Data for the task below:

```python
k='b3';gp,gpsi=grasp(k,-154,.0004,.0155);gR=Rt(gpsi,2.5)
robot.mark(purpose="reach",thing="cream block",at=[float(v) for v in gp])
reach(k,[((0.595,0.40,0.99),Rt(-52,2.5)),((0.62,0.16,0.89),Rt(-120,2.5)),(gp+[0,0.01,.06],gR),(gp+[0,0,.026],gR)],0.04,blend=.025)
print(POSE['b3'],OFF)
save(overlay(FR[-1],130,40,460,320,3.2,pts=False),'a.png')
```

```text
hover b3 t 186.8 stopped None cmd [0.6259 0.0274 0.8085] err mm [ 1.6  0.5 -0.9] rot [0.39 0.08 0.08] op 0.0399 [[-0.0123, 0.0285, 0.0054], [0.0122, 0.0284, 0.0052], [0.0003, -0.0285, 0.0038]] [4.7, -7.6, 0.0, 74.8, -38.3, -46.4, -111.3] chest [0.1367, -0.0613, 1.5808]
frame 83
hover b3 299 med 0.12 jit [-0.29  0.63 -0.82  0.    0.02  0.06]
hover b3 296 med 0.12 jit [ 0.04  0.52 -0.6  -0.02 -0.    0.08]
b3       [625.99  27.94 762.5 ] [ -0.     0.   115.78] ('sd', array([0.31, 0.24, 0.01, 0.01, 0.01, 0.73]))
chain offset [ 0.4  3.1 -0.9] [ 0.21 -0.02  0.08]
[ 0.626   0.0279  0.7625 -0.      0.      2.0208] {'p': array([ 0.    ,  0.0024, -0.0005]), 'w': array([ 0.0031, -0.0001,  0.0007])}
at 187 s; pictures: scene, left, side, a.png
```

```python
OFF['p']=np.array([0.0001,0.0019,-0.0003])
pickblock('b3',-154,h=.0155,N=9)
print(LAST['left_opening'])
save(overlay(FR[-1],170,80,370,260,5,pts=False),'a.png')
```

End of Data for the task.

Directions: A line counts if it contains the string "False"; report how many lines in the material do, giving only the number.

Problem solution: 2